Lipowski (Australia) ' 109,438 Dec. 22, 1939

This application relates to a sustained action pharmaceutical tablet which can be administered orally and which will disintegrate gradually over a prolonged period of time in contact with body fluids, thereby gradually and continuously releasing medicament to the' body.

The claimed tablet is most easily described in terms of its method of preparation. Tablets in their simplest form are prepared by compressing into dense tablet form a mixture of two types of granules. One type of granule is prepared from a mixture of medicament and the usual inert fillers or extenders such as corn starch and milk sugar by further admixture with a binder or granulating agent such as aqueous gelatin. The resulting mass is forced through a coarse screen and dried. A tablet prepared by compressing only this type of granule would disintegrate rapidly on contact with body fluid.

The second type of granule is prepared by admixture of medicament, the usual extenders, and a substance recited in the claim as a “disintegration retardant-binder.” Appellant suggests refined shellac and a particular vinyl acetate resin as suitable disintegration retardant-binders, and suggests that they be added as methanol solutions. Methanol is removed from the mixed mass and the dry material is broken up and sized with the same size screen 1 used in preparation of the first type of granule. A tablet prepared by compressing only this type of granule would disintegrate slowly on contact with body fluid.

Appellant’s claimed tablets are prepared by compressing a mixture of these two types of granules. It appears that integrity of the individual granules is retained during tabletting. The result is a tablet some regions of which disintegrate rapidly and some slowly.

Appellant also suggests that tablets be prepared from three or more types of granules, one type containing no disintegration retardant-binder and the other types containing disintegration retardant-binders which respond to body fluids at different rates. Such tablets could release medicament continuously to the body over a further controlled period of time. Appealed claim 8 differs from claim 7 in the recitation of this concept of a tablet structure containing a plurality of types of retarded granules.

Claim 9 differs from claim 7 in the recitation of the Markush group of vinyl acetate resin and refined shellac as specific disintegration retardant-binders.

The Blythe patent relates to a pharmaceutical preparation which provides for “timed release of a sympathomimetic agent over a long period of time.” This preparation consists of a gelatin capsule containing numerous small pellets, each pellet comprising the sympathomimetic drug plus an extender such as sugar. 2 *776 Part of the pellets are coated with a “wax-fat,” preferably a mixture of glyceryl monostearate and beeswax, which is slowly digestible or dispersible in the gastrointestinal tract. The thickness of the wax-fat coating is varied so that one group of coated pellets will make medicament available to the body before another group. In this way, Blythe claims to be able to attain a desired body level of a particular drug within one-half hour and maintain that level for approximately eleven hours.

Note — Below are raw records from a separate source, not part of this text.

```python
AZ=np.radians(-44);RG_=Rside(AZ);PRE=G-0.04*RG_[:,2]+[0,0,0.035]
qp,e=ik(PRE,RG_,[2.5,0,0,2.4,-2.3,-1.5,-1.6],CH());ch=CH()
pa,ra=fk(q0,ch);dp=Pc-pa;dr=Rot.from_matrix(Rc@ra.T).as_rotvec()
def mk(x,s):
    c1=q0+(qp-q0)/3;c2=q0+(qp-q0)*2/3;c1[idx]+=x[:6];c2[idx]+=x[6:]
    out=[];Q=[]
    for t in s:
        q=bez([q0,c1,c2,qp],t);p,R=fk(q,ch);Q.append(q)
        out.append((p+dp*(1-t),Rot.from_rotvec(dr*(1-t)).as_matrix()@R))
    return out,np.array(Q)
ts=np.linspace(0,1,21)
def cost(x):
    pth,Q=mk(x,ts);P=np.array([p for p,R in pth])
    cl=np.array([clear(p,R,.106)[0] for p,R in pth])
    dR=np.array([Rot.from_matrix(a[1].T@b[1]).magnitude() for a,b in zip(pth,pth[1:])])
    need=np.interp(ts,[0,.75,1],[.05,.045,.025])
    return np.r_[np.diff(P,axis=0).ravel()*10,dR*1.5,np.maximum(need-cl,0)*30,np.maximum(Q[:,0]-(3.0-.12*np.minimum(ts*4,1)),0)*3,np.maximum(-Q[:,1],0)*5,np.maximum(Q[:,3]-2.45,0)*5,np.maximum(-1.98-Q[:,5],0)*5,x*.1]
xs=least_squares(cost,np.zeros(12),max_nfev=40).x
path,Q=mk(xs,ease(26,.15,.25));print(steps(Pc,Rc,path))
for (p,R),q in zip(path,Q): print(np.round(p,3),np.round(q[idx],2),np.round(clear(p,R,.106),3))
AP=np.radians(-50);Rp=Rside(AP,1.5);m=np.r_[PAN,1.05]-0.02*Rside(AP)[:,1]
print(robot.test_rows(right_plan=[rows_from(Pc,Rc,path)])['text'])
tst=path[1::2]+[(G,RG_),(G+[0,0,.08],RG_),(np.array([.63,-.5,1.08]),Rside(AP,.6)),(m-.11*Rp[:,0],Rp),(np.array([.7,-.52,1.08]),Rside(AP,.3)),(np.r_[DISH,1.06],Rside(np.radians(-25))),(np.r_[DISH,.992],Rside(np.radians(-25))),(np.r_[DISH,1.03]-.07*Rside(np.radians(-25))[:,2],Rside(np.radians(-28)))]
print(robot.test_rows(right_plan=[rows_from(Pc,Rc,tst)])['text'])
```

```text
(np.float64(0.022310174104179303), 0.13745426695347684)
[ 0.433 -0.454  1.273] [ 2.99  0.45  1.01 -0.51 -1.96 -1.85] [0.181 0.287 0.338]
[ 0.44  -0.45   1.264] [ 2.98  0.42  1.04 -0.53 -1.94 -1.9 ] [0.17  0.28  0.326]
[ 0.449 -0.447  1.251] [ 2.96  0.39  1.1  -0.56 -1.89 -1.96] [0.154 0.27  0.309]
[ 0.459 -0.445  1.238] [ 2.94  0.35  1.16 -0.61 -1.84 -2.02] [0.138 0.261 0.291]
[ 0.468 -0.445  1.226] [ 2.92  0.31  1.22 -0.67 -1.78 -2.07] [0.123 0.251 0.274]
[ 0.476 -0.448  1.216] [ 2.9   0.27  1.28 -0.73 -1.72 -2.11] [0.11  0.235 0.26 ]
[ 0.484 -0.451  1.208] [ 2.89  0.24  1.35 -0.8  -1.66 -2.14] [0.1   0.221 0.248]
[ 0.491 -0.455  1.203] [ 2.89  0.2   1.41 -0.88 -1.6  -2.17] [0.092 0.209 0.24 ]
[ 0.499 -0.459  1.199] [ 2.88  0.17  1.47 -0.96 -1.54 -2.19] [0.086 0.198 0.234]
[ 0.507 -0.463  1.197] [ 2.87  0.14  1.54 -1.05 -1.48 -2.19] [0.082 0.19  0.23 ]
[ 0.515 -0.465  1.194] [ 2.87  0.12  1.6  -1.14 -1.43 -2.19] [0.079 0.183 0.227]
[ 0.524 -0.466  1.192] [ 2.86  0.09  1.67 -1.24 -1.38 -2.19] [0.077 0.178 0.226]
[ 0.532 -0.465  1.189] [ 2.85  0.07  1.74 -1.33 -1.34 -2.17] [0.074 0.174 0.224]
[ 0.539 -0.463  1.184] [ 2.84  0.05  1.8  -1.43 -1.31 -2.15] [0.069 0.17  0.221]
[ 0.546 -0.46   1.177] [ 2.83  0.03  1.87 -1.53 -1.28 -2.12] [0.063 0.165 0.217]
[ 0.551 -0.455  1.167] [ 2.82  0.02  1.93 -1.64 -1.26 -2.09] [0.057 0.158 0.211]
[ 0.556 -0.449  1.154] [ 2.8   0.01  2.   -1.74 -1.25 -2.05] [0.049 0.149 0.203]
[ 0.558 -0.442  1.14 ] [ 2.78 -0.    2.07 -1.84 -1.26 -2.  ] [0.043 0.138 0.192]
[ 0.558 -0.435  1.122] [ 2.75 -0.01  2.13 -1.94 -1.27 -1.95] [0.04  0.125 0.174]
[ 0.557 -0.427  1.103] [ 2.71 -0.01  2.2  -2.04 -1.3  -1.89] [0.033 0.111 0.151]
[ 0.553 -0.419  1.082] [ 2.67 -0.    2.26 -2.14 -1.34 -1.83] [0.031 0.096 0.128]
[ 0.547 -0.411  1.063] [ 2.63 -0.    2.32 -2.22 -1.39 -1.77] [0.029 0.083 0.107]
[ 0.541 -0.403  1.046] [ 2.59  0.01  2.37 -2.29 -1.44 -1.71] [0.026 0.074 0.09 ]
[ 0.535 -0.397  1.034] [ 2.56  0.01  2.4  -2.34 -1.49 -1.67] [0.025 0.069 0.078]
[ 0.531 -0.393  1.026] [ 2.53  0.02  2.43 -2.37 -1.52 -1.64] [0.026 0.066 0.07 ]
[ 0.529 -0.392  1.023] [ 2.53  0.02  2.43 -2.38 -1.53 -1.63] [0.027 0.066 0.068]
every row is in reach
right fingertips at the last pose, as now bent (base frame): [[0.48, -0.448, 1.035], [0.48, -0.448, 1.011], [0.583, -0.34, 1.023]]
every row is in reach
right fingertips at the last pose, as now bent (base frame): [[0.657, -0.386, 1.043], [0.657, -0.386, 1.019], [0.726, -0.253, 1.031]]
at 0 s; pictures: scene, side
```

• The patent to Svedres discloses "a pharmaceutical preparation which will maintain continuously a desired therapeutic level of a selected medicament over an extended period of time, for example, as long as ten to twelve hours.” Svedres teaches mixing “time delay granules” and “non-time delay granules,” preferably in equal quantity by weight, and tabletting the mixture.

Svedres’ “non-time delay granules” are prepared by “conventional granulation techniques” by mixing medicament with extenders such as lactose and starch, adding a granulating solution such as aqueous gelatin, forcing the resulting mass through a screen, and drying the resulting granules.

For his “time delay granules,” Svedres uses a. time delay material “resistant to disintegration in the gastro-intestinal tract and which will slowly disintegrate therein,” preferring esters of glycerin such as the glyceryl stearates. This material is “liquified” and mixed with the medicament and extenders. The resulting hard mass is ground to a powder and granulated in the usual manner by massing with aqueous sucrose or gelatin and forcing the mass through a coarse screen. Of these time delay granules, Svedres says: •

“ * * * The thus formed time delay granules include the time delay material and the medicament carried in a matrix of dried solids from the dehydrated granulating solutions.”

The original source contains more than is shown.